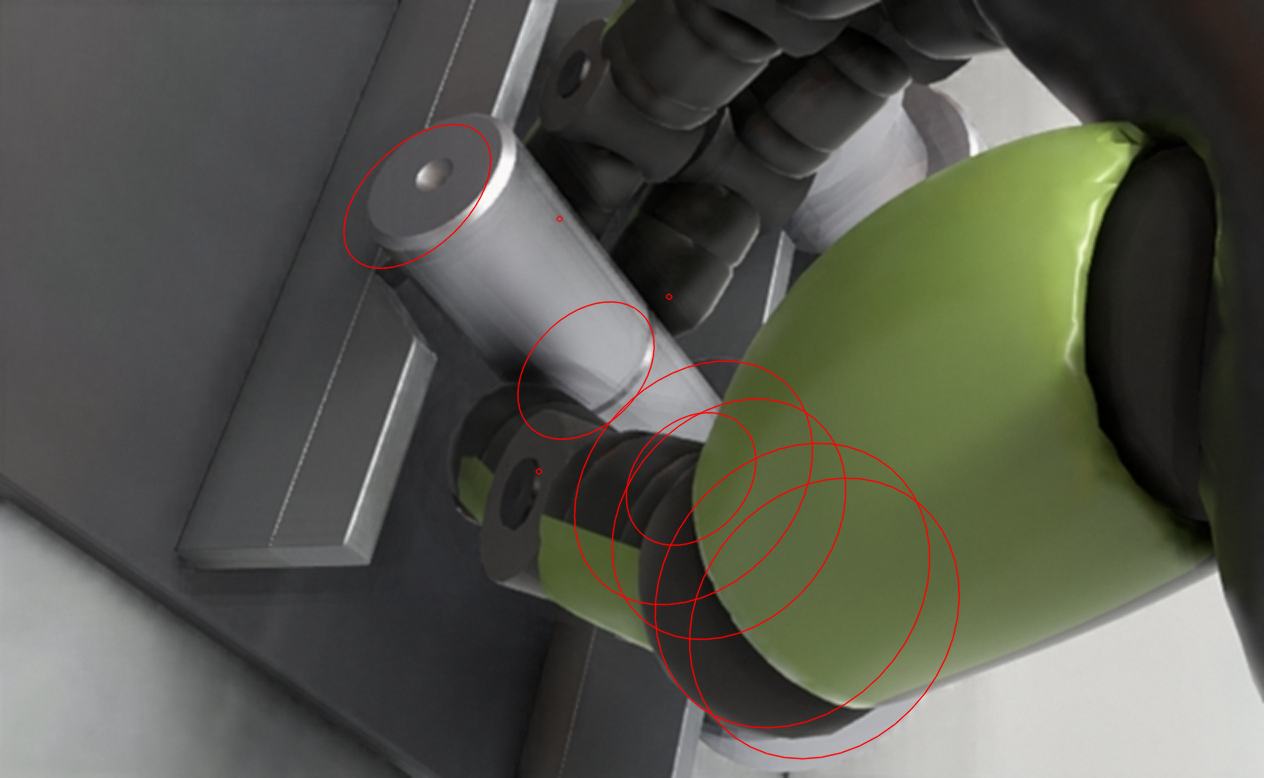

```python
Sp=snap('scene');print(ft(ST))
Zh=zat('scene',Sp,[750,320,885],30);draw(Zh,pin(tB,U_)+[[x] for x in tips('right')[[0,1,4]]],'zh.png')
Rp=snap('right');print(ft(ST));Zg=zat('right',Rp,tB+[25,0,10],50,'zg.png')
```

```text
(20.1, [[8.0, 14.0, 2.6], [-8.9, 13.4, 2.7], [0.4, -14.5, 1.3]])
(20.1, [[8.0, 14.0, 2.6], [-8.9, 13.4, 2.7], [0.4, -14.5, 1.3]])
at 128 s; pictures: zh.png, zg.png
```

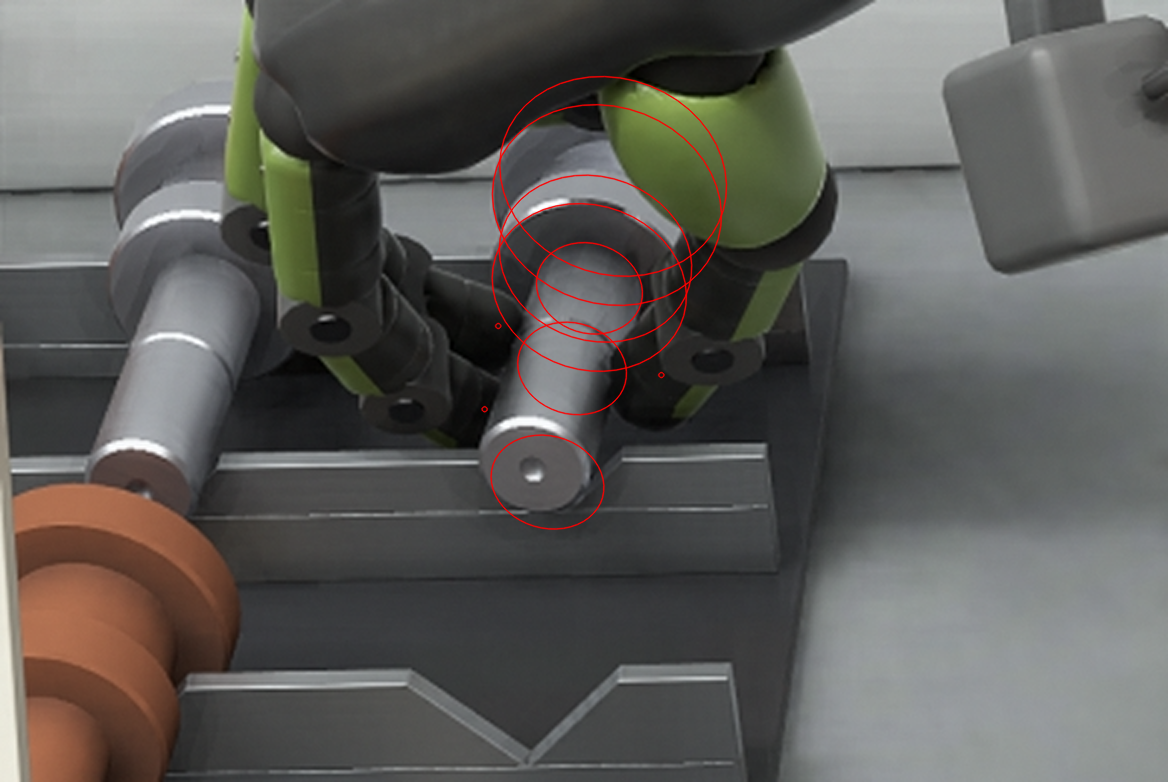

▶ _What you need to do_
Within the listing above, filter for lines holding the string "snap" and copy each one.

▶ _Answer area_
Sp=snap('scene');print(ft(ST))
Rp=snap('right');print(ft(ST));Zg=zat('right',Rp,tB+[25,0,10],50,'zg.png')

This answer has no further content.